A Pragmatic System for Chipping Away at Design Debt
Design debt doesn’t arrive with a bang. It creeps. One misaligned component, a couple of “we’ll-fix-it-laters,” and before you know it, UX starts to feel like a rental car with too many dings—technically functional, but eroding trust.
In one of my recent product stints, I noticed an all-too-familiar pattern: a growing pile of internal UX complaints, unstructured designer observations, and no clear home for either. There was feedback—plenty of it—but no mechanism for decision-making or follow-through. So I built one.
The Setup: Feedback, Backlog, Airtable
I didn’t aim for elegance. I aimed for something that could work next week.
Step one: a submission form. Step two: a lightweight backlog in Airtable. The goal was to create a ready-made pool of UX opportunities—low overhead, high visibility—that could slot into sprints when engineering had room or when PM attention shifted.
The idea wasn’t to compete with product work. It was to parallel it. A quiet UX lane running alongside, fed by real feedback and prioritized with intention.
My Prioritization Stack: Lightweight, Human, Intentional
Prioritization is where most good systems collapse. Too loose and nothing moves. Too rigid and nothing breathes.
So I designed a 4-factor model that balances rigor with realism:
Ease of Implementation
Not all hard things are valuable. Not all easy things are trivial. But, when in doubt, start with what's doable this sprint—not next quarter.
UX Impact
How much friction does this remove for the user? Designer-assessed, not because designers have perfect judgment, but because someone has to exercise it.
User Feedback Volume
If five users trip over the same thing, it’s not noise—it’s signal. Each mention adds weight, helping the system surface what matters most to the many.
Issue Type
Bugs with no workaround beat ones with workarounds. Both beat feature requests. Because survival precedes luxury.

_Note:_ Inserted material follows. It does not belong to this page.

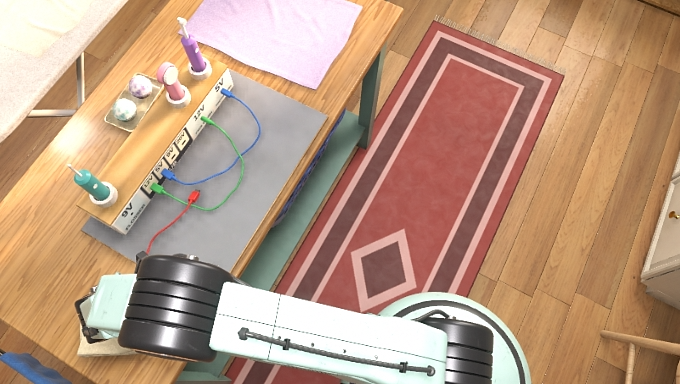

The Math (Biased, On Purpose)
In Airtable, I encoded this philosophy into a formula—not to simulate intelligence, but to preserve consistency:
(SWITCH({UX Value}, "Low", 1, "Medium", 2, "High", 3) + SWITCH({Difficulty}, "Hard", 1, "Medium", 2, "Easy", 3)) * SWITCH({Type}, "Feature Request", 1, "Issue", 2) * {Mentions}CopyEdit
It weights for:
High UX value
Low implementation difficulty
Critical issue types
Number of mentions
The result is a dynamic score that adapts as feedback grows. It doesn’t pretend to be perfect—it just tries to be fair, fast, and functional.
The Airtable Anatomy
Here’s what the base includes:
Summary – The short version
Name – Reporter(s), used to tally mentions
Category – Onboarding, Authoring, etc.
Type – Issue or Feature Request
Area – UI, UX, Copy, Implementation
Detail – The full story
Screenshot – Optional, but encouraged
Status – Pending, In Progress, Closed
Date – Auto-generated on submission
UX Value – High, Medium, Low
Difficulty – Easy, Medium, Hard
Mentions – Count of user names using a formula
Prioritization Score – The final rank
The formula to count mentions (assuming comma-separated names):
LEN({Name}) - LEN(SUBSTITUTE({Name}, ",", "")) + 1
Together, this creates a living stack rank of UX debt—visible, sortable, and always ready for the moment a window opens.
Then came the form. Public enough to encourage submissions, simple enough that no one had an excuse not to use it. The result was a steady, low-noise input stream.
What I Took Away
Most teams don’t suffer from a lack of insight. They suffer from a lack of surface area. Good feedback is scattered across Slack threads, hallway chats, usability sessions, and support tickets. By giving it a single structured home, I made UX work more visible, more actionable, and, frankly, harder to ignore.
More importantly, I proved a hunch: design debt doesn’t require a rescue plan—it just needs a lightweight scaffolding, ready for the moment appetite and opportunity align.
Because in practice, that moment is rare. But when it shows up, you want to be ready with a list—not a blank stare.